Friday, 10 April 2015

Ulsavam Musings...

Some fifty years earlier when I was first taken to that temple my paternal grandmom quickly wrapped a towel round my shorts to make me comply with the man-made dress code at the temple that was dispensed to us in the name of the Lord himself.  

Fifty years later we did the same with our twin nine year old sons, quite like the hundreds of many other faithfuls that had come to see the ulsavam at the Sri PadmanabhaSwamy temple.  Well, OK not all of them were perhaps faithfuls.  Same difference.  Define a faithful to me unambiguously before you join issues with me on the extent of faith of all those.

Lest anyone be in doubt on where I come out on this matter of Faith, I am a big believer in God in any form.  I am not sure what God is supposed to do, what, if any, am I supposed to do for Him and what my relationship with Him ought to be.  But I am convinced that the Lord exists.  Further, I am convinced that all that we do is His bidding.  I also turn to Him routinely for various transactional benefits.

I have had my own share of experiences at key moments in life that for want of better explanations would pass off for miracles. I realise that it tricky for me to say that because that would make me appear to lay claim to the Lord's blessings that others may not have savoured.  But let us leave it at that for now.  You can take my word in good faith or just ignore it as my hallucination.

The principal agenda for everyone assembled there was seeking the Lord's blessings, the Lord being Sri Padmanabha Swamy, the presiding deity and his two other incarnations Sri Naramsimha and Sri Krishna.

For some it may even have been an ostensible reason for being there because what one witnessed there was a small social gathering too.

Most people seemed to know each other.  This is where the city of Trivandrum appears to have not lost its quaintness. Every year many of its residents leave for the larger cities in search of livelihoods, careers, even fame and fortune, changing the composition of the population permanently, irreversibly.  A few migrants from elsewhere take their place in an ever growing wave of urbanization.  Yet everyone including those that remained and those that had moved in, all seemed to know each other in spite of all the new-fangled media of infotainment that elsewhere in the country seemed to be making turning neighbours into strangers.
 
Many among those gathered at the temple greeted each other warmly, even intimately.  Some of them were explaining they had been absent for an extended while because they had been visiting an offspring in Bangalore or Delhi. Much news was exchanged. 

There were young men and women throwing me back to my own youth forty years earlier.  Mine was a very different world though. It was a world of cold war, oil shocks, Mrd G’s dirigisme that was driven across the country from Delhi in the name of centralized planning, and Sakhavu Achyuta Menon’s dias non and the hushed ripples on campus of the secret war that Comrade Ajitha’s compatriots were waging in the hills of Wayanad against the establishment.  

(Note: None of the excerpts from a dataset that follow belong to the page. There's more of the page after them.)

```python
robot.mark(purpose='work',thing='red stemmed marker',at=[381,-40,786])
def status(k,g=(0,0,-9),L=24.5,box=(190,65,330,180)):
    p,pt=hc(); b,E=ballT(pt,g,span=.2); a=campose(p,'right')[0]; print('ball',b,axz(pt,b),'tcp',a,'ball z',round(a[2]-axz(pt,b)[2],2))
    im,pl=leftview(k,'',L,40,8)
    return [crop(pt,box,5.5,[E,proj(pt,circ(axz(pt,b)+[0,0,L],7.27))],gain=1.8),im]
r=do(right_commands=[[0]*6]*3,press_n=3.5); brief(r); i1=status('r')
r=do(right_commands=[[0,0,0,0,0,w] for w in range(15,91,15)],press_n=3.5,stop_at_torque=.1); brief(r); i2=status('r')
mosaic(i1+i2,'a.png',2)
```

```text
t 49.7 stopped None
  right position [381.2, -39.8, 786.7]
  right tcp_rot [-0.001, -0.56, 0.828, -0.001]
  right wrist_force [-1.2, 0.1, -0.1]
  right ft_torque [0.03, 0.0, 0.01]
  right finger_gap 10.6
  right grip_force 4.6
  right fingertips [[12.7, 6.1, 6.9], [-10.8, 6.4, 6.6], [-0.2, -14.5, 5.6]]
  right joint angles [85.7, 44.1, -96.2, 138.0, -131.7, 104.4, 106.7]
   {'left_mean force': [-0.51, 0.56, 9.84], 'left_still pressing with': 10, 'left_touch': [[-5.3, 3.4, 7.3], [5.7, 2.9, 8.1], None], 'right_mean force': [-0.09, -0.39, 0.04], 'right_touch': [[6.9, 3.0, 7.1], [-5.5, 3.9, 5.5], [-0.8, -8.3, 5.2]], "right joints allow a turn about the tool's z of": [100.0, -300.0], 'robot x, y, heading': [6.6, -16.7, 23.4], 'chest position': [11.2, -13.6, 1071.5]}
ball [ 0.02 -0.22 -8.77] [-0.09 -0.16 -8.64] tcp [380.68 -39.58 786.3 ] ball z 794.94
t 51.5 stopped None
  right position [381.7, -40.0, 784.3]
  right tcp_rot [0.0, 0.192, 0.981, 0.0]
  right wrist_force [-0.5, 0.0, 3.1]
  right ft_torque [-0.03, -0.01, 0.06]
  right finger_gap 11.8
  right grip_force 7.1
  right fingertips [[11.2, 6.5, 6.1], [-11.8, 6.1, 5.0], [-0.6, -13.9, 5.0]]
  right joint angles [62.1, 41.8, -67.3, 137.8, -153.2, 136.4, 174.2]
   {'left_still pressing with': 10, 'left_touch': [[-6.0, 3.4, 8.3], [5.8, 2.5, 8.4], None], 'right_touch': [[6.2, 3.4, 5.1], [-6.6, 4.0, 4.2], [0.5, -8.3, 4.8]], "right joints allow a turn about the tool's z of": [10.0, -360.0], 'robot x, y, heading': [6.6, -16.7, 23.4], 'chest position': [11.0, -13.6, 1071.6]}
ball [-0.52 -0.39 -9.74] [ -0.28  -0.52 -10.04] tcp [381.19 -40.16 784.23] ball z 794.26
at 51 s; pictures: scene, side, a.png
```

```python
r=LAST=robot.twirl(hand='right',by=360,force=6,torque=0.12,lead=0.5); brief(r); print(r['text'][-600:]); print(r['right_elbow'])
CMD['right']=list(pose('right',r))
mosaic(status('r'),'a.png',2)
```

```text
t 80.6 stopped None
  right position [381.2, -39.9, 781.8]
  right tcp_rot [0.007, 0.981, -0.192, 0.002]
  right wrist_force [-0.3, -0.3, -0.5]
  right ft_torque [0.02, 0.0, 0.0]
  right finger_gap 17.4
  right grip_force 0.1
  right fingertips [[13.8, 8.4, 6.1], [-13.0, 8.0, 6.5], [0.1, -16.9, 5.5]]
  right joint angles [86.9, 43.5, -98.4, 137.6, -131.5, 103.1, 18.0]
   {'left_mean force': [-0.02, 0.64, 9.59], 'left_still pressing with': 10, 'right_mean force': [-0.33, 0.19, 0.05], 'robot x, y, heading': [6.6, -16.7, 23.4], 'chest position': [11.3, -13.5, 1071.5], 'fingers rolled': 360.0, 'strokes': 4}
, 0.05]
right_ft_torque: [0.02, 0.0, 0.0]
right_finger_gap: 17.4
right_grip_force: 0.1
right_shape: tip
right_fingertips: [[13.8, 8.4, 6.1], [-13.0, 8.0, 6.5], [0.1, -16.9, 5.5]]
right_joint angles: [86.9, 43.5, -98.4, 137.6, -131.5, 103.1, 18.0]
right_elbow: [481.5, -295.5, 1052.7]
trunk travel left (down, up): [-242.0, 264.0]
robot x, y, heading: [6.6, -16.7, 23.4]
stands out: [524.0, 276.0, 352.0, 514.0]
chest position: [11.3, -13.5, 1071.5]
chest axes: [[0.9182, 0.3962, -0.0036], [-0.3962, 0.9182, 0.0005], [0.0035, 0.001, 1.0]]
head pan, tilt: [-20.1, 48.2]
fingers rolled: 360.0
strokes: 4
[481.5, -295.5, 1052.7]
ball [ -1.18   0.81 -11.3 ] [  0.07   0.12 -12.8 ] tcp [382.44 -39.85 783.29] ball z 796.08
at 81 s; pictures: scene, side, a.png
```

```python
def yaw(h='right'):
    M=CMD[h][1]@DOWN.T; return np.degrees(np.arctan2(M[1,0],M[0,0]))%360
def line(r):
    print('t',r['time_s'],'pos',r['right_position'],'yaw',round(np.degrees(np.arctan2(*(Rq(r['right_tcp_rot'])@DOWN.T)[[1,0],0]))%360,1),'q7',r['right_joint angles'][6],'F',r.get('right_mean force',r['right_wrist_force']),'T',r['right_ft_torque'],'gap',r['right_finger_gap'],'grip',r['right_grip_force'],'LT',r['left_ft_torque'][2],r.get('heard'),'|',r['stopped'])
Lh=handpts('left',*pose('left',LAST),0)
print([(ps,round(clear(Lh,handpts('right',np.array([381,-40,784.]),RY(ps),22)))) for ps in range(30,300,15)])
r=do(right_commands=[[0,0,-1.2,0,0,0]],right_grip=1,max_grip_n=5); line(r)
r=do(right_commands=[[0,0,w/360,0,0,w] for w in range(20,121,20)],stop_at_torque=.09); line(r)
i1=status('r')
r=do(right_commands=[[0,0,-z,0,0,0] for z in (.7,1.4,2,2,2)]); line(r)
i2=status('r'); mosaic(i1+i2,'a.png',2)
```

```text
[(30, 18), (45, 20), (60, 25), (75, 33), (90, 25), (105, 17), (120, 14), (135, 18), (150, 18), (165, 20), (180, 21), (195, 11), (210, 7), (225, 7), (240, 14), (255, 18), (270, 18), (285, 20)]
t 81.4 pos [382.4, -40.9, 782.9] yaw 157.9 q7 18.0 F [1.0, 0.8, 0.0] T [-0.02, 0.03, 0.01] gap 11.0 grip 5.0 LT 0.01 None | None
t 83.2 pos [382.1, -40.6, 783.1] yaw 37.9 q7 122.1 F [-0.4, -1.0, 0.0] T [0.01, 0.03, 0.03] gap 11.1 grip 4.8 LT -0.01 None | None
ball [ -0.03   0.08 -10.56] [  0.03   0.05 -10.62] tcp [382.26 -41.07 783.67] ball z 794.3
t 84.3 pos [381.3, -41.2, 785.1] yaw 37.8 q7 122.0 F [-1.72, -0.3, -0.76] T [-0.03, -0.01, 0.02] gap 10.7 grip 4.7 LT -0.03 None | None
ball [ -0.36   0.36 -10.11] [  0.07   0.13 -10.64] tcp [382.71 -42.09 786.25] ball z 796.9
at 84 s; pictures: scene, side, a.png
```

On the sands of the temple a very religious looking young man standing near me was debriefing his friends about a difficult encounter that his friend had had with a young lady who had apparently slapped him (the friend) over the latter's inappropriate attempt to win her affinity.

As I stood there taking in these sights and sounds, the thought that kept coming back to my mind was this.  In all these fifty years, the faces had changed.  Political circumstances had changed, making the erstwhile ruler of Travancore further remote from and less relevant to the rough and tumble of contemporary power politics than he had been in the seventies, soon after Mrs G had abolished their privy purse, the compensation that the princes had been awarded for letting their princely states accede to the Union of India.

But to the faithful the temple and its ulsavam remained a central piece of their social life even today, a source of much conviviality.  That in a sense seemed to be the spiritualism that the religion tried to imbue in the faithful through the institution of the temple as a place of community worship:  Having been born into this world being caught in the web of life is inevitable.  But weave every bit of your life around the Lord.  Implant the Lord in your heart however perfectly as you can, however imperfectly you might.  You might then hope to be liberated from the cycle of birth and death someday.

As I stood reflecting on these thoughts, trying to dissolve some recent worldly pain of my own making, I heard the distant rolling thud of the kettle drum heralding the arrival of the Lord.  The conversations stopped and all eyes turned to the direction of the sound, eagerly awaiting the sighting of the Lord on the tall, broad, spacious, imposing circumambulatory path of the temple, all hewn in eternal stone.

Nanni.Namaskaaram

I wrote this piece too on April 4, 2015 and could not post it as a blog again.